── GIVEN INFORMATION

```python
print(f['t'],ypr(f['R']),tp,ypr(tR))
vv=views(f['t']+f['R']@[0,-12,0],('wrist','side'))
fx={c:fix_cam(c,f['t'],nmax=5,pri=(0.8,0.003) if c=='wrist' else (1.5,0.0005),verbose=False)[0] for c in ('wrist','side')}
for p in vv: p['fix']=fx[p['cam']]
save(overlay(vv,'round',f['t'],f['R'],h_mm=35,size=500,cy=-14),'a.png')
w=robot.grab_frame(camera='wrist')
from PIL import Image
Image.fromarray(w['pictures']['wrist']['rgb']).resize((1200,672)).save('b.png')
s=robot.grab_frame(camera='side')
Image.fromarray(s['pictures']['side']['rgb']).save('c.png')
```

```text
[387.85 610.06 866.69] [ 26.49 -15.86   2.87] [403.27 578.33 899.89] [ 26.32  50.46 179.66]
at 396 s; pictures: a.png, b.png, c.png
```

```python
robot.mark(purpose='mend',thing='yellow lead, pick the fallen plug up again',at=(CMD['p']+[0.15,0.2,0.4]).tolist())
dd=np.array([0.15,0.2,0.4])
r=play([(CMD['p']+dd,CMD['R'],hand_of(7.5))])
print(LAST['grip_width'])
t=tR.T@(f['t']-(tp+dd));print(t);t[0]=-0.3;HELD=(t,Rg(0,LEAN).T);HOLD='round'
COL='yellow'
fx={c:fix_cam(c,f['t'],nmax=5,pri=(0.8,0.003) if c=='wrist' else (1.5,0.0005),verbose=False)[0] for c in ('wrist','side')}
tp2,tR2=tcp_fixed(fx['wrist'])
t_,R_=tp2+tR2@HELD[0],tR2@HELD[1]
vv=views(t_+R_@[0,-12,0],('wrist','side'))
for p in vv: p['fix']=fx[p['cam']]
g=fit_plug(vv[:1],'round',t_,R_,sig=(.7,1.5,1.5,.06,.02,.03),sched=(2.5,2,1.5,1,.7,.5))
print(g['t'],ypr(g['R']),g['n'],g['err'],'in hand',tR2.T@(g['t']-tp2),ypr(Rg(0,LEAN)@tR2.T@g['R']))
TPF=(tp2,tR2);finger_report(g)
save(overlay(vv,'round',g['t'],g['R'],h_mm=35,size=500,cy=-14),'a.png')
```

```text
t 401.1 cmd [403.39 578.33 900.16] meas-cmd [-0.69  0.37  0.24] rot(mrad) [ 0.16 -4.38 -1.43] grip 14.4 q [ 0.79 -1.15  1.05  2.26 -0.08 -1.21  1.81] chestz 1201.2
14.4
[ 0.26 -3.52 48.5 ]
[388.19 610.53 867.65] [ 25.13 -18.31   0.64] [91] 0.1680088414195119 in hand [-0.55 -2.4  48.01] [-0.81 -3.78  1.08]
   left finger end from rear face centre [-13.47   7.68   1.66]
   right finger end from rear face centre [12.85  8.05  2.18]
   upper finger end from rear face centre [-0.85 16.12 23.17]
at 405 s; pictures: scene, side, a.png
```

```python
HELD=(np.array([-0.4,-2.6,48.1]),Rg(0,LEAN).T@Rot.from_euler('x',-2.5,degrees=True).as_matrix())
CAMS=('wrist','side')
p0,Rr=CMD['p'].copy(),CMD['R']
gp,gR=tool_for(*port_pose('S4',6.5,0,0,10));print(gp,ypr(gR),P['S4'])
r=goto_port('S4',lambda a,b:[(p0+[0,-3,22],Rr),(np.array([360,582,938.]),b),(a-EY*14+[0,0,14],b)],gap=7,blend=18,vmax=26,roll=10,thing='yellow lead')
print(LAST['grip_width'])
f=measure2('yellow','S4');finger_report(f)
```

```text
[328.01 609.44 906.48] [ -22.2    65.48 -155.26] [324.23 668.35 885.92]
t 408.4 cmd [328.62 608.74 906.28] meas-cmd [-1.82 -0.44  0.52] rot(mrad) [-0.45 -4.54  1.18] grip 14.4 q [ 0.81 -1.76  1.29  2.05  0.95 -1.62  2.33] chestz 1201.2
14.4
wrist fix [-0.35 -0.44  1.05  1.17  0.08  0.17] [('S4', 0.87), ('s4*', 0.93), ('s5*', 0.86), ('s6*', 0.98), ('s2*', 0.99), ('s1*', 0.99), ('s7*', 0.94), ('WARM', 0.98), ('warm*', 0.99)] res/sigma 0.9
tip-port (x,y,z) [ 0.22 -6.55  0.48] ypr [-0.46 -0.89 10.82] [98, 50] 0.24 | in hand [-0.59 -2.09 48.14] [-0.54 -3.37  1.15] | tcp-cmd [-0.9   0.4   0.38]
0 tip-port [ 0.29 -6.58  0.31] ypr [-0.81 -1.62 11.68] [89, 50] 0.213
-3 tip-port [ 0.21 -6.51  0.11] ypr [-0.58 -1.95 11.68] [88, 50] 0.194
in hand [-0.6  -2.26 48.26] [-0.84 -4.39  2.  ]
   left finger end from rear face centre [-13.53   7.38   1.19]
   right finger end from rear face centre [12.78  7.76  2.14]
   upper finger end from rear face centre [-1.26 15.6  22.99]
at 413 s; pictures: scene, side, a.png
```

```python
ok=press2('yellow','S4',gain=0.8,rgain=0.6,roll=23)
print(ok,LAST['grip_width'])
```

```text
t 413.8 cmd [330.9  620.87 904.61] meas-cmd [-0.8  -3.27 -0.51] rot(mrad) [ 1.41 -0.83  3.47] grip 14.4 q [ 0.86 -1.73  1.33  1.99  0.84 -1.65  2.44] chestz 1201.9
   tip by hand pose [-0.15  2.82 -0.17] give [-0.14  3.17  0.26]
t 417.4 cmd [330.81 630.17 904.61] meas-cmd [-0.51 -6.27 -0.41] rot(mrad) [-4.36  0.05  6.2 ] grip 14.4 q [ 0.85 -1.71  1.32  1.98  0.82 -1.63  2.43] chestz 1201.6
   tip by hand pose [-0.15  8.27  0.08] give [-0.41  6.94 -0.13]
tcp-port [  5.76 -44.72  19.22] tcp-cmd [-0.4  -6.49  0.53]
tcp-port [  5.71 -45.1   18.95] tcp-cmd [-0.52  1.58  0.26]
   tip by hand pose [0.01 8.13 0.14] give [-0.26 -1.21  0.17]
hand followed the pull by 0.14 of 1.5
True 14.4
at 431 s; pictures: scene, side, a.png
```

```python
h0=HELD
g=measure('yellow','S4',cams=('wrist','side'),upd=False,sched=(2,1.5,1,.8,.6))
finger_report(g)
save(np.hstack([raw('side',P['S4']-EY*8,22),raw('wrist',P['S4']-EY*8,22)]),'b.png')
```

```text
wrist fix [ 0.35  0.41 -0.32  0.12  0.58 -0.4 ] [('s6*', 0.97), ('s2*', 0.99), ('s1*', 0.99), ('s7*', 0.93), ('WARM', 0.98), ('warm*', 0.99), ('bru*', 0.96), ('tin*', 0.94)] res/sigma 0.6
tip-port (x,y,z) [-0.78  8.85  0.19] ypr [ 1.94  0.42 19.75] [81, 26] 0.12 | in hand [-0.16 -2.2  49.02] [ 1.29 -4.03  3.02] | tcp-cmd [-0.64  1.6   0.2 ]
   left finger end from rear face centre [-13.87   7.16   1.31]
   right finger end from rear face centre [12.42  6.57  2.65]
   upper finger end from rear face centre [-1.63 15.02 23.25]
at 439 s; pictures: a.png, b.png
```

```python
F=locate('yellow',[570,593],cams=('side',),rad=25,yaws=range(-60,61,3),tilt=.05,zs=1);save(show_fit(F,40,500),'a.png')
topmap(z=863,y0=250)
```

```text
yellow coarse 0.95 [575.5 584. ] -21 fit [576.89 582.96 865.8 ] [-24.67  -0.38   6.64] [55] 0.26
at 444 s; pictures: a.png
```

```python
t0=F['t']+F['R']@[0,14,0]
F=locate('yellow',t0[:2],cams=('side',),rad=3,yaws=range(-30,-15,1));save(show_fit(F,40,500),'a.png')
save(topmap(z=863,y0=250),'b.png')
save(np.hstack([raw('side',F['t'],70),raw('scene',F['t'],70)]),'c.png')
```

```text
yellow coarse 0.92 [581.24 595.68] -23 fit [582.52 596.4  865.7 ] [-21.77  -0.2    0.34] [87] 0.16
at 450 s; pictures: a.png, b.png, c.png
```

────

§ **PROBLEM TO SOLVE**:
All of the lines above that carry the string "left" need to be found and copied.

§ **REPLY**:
   left finger end from rear face centre [-13.47   7.68   1.66]
   left finger end from rear face centre [-13.53   7.38   1.19]
   left finger end from rear face centre [-13.87   7.16   1.31]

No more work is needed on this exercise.